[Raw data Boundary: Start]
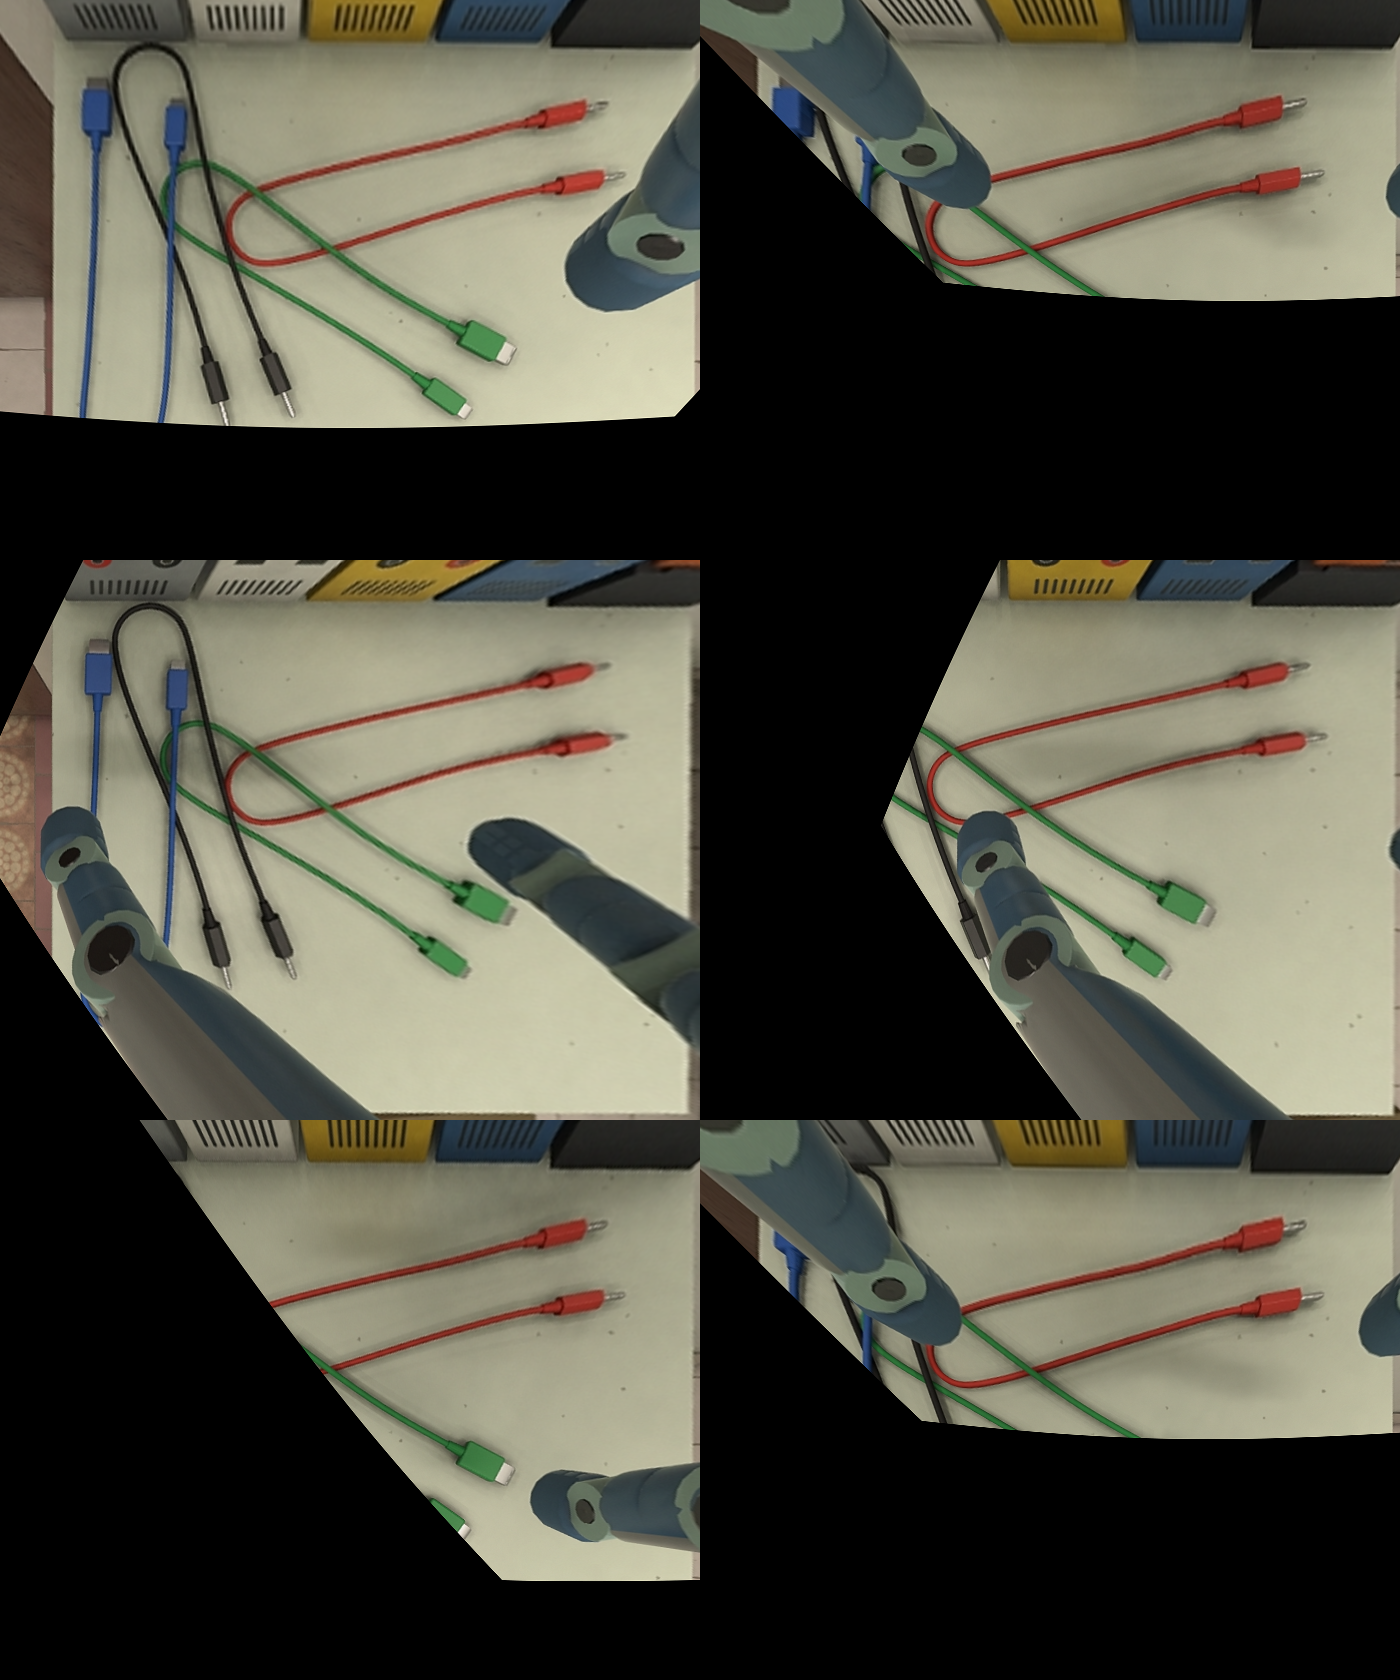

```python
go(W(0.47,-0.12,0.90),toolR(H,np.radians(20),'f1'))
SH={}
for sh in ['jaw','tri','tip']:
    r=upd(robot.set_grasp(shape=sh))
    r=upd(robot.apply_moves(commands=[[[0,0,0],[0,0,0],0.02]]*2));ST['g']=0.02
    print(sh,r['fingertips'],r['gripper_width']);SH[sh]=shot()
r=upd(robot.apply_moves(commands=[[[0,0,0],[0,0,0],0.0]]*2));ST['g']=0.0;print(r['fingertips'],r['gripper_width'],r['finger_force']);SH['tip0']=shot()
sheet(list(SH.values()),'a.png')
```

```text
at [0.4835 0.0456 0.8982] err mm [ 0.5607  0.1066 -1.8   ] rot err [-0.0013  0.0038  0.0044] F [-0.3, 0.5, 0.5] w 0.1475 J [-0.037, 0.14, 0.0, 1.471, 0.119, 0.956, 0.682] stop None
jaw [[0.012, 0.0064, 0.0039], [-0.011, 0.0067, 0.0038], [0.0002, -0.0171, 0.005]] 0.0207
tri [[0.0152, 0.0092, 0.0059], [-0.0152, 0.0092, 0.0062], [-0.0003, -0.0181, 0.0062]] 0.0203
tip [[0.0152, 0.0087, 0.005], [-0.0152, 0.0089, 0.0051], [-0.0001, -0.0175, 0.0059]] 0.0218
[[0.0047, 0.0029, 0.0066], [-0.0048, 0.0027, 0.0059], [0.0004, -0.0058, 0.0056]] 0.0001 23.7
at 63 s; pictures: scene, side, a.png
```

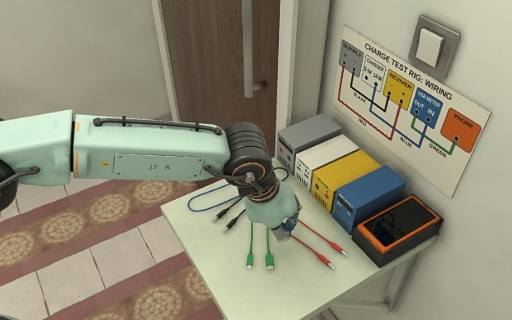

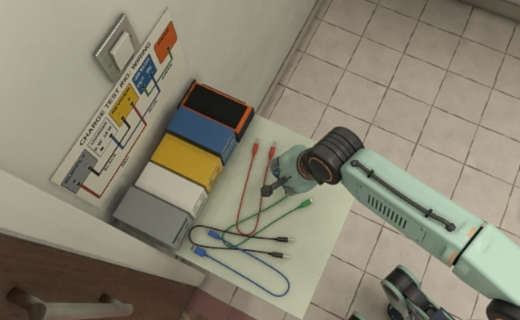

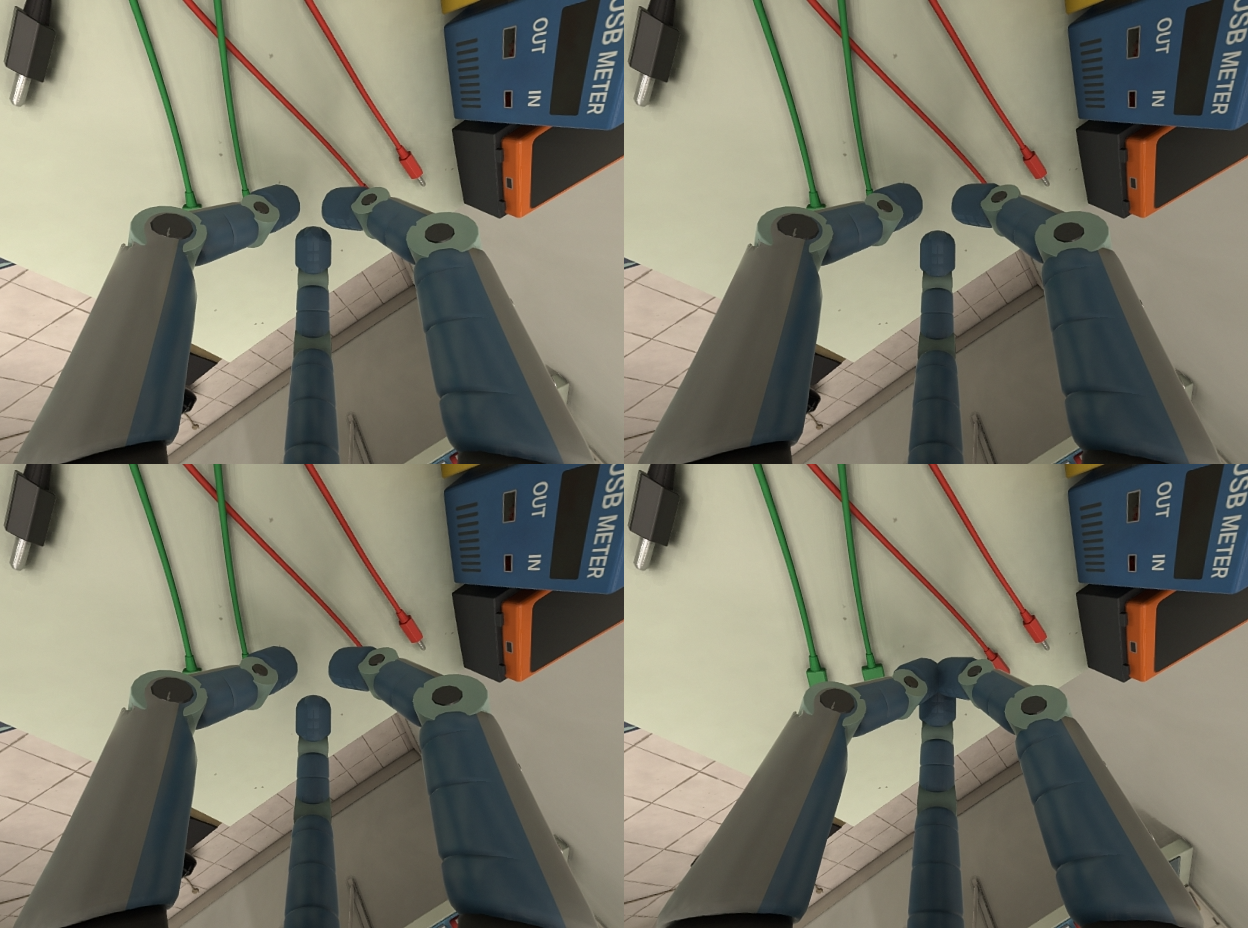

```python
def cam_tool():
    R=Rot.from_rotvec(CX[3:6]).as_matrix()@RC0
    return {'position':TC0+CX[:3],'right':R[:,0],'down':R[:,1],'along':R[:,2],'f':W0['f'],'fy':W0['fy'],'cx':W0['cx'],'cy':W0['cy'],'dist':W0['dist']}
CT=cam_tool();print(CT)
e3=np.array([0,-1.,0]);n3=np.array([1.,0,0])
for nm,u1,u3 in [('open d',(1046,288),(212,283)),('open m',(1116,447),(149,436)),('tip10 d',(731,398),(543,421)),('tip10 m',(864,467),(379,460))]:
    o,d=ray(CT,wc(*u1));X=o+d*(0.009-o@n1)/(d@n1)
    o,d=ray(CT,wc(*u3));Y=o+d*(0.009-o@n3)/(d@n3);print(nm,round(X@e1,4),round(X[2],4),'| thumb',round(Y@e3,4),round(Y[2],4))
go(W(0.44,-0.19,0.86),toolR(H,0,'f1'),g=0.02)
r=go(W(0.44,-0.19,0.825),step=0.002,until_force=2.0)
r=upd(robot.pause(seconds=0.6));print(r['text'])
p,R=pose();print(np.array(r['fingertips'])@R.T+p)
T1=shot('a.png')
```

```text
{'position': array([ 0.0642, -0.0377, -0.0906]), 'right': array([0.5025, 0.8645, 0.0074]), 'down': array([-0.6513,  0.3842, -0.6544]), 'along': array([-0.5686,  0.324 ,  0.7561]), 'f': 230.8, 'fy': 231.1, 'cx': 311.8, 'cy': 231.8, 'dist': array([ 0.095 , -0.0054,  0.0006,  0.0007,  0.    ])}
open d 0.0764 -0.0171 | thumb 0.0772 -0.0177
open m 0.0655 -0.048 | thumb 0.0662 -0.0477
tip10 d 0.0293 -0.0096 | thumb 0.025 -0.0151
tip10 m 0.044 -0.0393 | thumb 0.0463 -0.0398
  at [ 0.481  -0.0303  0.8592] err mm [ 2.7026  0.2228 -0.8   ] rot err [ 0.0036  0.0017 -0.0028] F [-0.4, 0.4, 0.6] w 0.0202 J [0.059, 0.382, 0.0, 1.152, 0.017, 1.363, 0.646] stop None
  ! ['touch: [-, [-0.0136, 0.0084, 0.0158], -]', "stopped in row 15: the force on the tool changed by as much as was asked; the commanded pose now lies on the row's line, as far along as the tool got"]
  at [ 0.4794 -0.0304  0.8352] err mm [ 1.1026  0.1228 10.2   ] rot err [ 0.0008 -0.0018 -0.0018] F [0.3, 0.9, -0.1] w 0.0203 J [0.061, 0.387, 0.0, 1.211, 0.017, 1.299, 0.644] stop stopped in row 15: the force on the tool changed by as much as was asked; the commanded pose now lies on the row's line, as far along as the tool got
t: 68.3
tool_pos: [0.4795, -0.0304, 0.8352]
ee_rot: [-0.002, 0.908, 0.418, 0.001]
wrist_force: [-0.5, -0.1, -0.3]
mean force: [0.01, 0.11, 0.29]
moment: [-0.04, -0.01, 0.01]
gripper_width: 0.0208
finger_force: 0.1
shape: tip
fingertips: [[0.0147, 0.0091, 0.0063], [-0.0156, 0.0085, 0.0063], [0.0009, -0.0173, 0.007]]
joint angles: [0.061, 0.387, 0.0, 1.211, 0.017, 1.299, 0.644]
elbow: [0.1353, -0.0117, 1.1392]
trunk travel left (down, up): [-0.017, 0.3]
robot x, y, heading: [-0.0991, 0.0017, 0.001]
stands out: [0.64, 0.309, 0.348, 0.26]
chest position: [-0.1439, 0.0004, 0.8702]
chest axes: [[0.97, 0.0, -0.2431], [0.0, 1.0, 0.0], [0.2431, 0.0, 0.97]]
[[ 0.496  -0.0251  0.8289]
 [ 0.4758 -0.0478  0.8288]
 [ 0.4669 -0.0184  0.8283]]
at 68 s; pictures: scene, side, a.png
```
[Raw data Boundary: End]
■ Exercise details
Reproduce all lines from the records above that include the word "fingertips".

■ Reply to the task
    print(sh,r['fingertips'],r['gripper_width']);SH[sh]=shot()
r=upd(robot.apply_moves(commands=[[[0,0,0],[0,0,0],0.0]]*2));ST['g']=0.0;print(r['fingertips'],r['gripper_width'],r['finger_force']);SH['tip0']=shot()
p,R=pose();print(np.array(r['fingertips'])@R.T+p)
fingertips: [[0.0147, 0.0091, 0.0063], [-0.0156, 0.0085, 0.0063], [0.0009, -0.0173, 0.007]]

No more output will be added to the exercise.